The central banks of the Eurosystem launch the large-value payment system TARGET 2: a joint system with standard features in which individual interbank payments and the monetary policy operations of the Eurosystem are settled via a single platform. TARGET 2 replaces the decentralised TARGET system operated by the Eurosystem, which was set up in January 1999 – a network of individual different national payment systems.

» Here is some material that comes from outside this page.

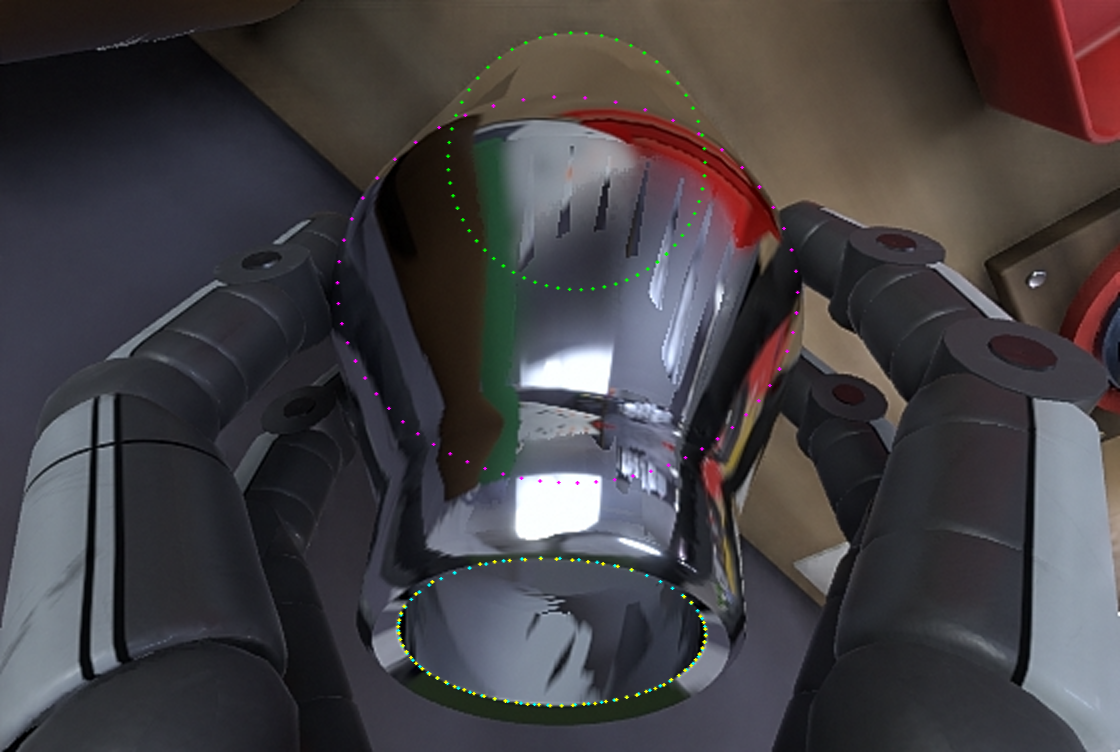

Treaty of Lisbon signed by the Heads of State or Government of the EU member states to reform the EU following the failed ratification of the constitutional treaty for Europe. The provisions on EMU remain largely unchanged from those of the Maastricht Treaty (1992). Thanks to the influence exercised, in particular, by the ECB and the Bundesbank, price stability is retained as an objective of the EU (not only as the primary objective of the Eurosystem).
Malta and Cyprus introduce the euro. The number of national central bank governors on the Governing Council therefore rises to 15.
The European banking industry starts to phase in the Single Euro Payments Area (SEPA) for cashless retail payments, the concept of which is promoted by the Eurosystem and actively supported operationally, in particular, by the Bundesbank. Cross-border euro payments are treated as domestic payments, the payments instruments (pan-European SEPA transfer, debit and card payments) are being standardised – initially, from January, the transfers.
The Governing Council of the ECB lowers its key interest rate in four stages from 4.25% to 2.0%, by 75 basis points on 4 December alone. In addition to the ECB, the central banks of the United States, the United Kingdom, Canada, Sweden, Switzerland and China reduce their key interest rates in a coordinated move on 8 October. Background: significant slowdown in economic activity (particularly due to the financial crisis), falling commodity prices and inflation expectations as well as slowing monetary expansion all indicate receding inflationary risks in the medium term; there is now more leeway for interest rate cuts to stabilise the economy.